Daniel Trotta

[6日 ロイター] - 米ニューヨーク州の連邦地裁は6日、少女らへの性的人身売買などの罪で起訴され自殺した富豪ジェフリー・エプスタイン氏がマンハッタンの刑務所で書いた遺書とみられる手書きのメモを公開した。

エプスタイン氏は2019年8月、刑務所の監房で死亡しているのが見つかり、自殺と断定された。

メモは「何カ月も私を捜査したのに何も見つからなかった!!!だから15年前の容疑が持ち出された」とした上で、「別れを告げる時を自分で選べるのはありがたいことだ。私にどうしろと言うんだ。泣き叫べというのか。つまらない。割に合わない」と記している。

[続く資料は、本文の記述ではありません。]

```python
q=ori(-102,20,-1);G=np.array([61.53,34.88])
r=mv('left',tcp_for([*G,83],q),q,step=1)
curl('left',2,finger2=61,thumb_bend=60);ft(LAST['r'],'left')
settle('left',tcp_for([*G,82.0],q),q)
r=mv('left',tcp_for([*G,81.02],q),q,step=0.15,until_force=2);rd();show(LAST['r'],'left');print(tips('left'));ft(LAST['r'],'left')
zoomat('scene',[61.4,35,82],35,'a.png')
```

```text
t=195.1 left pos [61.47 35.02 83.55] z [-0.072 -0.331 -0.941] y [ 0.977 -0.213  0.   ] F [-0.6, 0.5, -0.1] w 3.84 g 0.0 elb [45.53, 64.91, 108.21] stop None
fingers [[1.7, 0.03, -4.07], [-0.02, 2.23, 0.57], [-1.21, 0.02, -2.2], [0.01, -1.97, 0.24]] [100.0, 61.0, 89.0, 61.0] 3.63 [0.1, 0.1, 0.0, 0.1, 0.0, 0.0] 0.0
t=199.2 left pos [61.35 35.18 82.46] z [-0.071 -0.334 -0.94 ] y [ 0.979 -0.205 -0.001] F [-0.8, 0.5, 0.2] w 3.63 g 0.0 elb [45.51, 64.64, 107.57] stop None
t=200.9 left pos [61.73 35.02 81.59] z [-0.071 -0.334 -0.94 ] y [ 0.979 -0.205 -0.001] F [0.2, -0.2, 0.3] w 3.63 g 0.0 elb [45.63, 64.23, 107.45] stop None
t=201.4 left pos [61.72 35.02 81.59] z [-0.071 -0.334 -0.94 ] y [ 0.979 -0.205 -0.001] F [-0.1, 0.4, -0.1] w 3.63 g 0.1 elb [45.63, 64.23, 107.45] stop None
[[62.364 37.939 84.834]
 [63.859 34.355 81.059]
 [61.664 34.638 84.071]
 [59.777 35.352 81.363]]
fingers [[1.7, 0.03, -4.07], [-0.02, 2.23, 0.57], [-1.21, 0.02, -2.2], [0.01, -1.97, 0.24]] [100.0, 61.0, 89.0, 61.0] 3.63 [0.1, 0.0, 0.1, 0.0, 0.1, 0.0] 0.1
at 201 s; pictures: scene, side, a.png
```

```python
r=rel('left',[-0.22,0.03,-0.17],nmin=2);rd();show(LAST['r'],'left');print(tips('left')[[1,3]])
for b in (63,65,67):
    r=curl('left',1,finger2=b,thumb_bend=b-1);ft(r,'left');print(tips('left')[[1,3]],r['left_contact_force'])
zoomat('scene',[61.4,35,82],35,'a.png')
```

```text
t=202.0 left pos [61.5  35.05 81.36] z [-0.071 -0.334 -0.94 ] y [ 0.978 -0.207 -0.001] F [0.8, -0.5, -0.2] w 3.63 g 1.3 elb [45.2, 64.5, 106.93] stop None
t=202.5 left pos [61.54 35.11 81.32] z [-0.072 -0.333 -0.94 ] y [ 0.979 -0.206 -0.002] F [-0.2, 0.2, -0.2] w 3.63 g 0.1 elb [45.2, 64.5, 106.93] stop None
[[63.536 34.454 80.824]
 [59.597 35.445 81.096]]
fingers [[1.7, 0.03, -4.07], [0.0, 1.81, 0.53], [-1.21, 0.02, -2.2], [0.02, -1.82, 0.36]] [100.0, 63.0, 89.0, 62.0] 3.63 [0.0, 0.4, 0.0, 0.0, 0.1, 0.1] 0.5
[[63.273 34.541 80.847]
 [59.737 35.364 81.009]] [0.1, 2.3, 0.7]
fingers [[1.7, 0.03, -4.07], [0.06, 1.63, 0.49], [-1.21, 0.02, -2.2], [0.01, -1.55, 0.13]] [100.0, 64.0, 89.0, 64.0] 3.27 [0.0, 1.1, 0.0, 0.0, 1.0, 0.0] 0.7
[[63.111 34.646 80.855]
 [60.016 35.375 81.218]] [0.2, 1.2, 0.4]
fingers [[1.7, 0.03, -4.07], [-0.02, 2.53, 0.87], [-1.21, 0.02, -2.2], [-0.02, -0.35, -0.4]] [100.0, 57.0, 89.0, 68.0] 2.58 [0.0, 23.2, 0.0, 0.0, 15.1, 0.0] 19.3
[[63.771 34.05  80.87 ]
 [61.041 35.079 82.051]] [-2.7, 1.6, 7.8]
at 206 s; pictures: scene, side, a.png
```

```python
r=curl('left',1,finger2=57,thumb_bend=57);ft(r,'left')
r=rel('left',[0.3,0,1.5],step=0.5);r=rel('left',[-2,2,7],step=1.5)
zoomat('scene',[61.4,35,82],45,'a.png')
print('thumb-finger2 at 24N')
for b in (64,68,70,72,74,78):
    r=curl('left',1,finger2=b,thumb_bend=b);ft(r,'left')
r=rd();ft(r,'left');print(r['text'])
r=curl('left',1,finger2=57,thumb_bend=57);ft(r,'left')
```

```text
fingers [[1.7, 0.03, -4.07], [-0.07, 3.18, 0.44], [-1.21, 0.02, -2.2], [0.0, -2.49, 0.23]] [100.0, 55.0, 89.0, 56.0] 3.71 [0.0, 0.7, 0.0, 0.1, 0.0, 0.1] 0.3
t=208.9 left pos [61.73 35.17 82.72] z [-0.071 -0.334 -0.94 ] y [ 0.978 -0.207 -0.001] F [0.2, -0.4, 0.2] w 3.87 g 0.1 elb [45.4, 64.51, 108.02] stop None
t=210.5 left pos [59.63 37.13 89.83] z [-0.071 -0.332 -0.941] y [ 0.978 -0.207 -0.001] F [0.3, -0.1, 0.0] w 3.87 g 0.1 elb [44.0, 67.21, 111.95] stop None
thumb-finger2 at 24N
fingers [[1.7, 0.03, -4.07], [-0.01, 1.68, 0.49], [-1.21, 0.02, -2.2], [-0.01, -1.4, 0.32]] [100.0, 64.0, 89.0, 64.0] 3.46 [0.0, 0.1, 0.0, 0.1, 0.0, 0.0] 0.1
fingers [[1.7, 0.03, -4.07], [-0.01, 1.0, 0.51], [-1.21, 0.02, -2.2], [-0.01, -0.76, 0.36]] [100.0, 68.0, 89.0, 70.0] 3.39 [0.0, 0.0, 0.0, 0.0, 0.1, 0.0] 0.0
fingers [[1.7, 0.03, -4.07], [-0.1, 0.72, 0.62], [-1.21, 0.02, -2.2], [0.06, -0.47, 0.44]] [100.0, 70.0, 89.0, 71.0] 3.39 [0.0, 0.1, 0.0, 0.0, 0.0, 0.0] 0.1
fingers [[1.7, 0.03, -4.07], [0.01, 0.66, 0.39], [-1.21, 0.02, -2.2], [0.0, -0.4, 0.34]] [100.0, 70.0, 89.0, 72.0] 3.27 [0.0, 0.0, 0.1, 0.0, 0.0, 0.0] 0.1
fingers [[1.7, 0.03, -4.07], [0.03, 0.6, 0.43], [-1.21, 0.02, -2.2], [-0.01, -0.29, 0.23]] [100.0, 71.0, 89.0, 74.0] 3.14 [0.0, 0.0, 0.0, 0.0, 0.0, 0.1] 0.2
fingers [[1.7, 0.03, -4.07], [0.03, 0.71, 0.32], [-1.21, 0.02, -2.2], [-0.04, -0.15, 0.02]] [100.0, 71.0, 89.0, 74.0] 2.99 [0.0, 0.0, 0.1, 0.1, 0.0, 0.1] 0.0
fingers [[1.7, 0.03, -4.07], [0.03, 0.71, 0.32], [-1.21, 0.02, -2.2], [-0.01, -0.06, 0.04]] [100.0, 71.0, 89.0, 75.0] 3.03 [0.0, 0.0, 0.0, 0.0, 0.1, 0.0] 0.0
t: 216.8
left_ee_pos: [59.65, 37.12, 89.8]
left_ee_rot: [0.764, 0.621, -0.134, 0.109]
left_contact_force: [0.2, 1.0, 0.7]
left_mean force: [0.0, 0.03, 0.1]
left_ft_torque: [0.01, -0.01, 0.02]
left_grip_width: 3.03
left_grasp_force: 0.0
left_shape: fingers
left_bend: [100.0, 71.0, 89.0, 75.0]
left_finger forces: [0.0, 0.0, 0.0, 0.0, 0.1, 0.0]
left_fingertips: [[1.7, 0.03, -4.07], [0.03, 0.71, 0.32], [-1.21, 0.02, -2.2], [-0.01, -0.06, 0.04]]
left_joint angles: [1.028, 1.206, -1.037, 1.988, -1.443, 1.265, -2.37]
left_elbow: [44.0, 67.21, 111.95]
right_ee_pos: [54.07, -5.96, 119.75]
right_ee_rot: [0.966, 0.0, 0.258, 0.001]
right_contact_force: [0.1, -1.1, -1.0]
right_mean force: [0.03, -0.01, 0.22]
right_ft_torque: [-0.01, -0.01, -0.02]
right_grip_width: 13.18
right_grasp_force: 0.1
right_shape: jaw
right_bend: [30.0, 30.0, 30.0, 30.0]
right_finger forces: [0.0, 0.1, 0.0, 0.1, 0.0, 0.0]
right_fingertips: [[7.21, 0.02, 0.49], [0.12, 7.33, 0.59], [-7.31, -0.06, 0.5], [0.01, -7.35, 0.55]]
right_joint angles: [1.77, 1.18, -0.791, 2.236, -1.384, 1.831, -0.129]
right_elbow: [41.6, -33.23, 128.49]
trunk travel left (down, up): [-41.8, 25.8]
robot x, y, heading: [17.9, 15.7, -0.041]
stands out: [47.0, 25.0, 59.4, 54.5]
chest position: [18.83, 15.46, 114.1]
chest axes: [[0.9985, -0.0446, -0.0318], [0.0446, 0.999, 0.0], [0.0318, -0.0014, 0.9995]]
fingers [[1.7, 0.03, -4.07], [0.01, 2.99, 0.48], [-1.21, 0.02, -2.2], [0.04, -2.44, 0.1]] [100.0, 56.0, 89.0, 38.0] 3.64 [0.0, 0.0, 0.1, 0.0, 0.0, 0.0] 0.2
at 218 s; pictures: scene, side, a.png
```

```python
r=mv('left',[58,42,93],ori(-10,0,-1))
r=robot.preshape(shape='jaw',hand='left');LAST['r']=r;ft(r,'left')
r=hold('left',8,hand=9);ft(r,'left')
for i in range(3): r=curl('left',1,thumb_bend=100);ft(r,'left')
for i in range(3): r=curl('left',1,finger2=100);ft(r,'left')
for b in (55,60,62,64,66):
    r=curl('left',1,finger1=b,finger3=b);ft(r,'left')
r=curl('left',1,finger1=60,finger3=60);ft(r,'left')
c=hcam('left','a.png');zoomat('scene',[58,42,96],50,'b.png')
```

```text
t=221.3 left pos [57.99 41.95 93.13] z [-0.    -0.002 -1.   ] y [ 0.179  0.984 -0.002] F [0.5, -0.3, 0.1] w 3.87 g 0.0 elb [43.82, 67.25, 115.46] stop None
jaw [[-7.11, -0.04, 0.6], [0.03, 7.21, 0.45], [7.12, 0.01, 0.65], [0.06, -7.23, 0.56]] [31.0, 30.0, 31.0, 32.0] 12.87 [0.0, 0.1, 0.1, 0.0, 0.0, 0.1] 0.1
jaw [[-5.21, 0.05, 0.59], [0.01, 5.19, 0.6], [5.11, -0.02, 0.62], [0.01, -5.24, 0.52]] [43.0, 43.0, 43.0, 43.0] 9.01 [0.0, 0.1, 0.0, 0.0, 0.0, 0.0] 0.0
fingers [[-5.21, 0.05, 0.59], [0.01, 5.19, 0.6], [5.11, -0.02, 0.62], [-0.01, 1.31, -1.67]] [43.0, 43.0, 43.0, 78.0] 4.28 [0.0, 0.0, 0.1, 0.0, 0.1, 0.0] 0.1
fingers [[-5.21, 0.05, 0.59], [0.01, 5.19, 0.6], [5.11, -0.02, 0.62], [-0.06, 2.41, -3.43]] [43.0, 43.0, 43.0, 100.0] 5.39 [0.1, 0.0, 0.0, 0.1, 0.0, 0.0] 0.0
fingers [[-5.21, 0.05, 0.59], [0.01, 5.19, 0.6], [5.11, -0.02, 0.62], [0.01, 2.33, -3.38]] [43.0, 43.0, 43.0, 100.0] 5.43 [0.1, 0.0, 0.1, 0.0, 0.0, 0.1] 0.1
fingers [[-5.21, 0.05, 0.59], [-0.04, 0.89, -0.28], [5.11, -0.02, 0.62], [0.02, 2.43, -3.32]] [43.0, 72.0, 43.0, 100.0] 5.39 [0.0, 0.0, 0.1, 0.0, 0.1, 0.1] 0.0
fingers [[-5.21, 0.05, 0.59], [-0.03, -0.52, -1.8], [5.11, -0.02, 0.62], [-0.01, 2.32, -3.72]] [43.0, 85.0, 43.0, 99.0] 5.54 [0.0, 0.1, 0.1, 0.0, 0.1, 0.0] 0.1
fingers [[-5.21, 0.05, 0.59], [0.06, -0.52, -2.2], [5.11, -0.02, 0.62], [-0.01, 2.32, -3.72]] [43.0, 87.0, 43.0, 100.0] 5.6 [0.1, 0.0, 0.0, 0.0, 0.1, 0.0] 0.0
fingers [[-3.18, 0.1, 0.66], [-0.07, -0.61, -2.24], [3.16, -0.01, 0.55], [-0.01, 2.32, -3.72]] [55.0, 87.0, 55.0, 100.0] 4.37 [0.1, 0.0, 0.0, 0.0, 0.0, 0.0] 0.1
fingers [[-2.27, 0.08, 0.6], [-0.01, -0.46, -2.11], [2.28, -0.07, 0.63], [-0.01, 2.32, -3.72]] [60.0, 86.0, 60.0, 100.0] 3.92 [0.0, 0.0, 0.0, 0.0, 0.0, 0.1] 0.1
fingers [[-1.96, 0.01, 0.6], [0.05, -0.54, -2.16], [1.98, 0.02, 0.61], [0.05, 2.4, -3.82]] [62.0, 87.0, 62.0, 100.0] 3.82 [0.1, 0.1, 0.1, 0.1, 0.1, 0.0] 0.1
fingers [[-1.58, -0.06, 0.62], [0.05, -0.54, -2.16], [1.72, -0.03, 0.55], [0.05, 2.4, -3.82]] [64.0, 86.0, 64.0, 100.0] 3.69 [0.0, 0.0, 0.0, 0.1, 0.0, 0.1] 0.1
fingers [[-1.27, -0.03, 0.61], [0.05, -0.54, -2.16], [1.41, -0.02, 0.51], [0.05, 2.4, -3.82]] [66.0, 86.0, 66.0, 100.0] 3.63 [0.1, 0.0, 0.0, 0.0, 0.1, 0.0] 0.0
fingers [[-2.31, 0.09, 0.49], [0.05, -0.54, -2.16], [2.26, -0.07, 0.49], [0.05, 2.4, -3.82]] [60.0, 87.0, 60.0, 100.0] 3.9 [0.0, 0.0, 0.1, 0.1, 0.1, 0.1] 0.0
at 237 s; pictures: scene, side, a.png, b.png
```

メモはエプスタイン氏の元同房者で、殺人罪で服役中の元警察官ニコラス・タルタリオーネ受刑者が発見されたとされる。同受刑者の事件を担当したカラス判事は、メモの存在を先週報じた米紙ニューヨーク・タイムズ(NYT)の要請を受けて公開した。

タルタリオーネ受刑者は19年7月に2週間ほどエプスタイン氏と同房だった。エプスタイン氏が同月、自殺未遂とみられる行動を取った後、同受刑者が本に挟まれていたメモを発見したとされる。エプスタイン氏は数週間後に死亡した。

NYTによると、連邦捜査官がメモを確認したことはなく、司法省が公開したエプスタイン氏関連文書にも含まれていなかったという。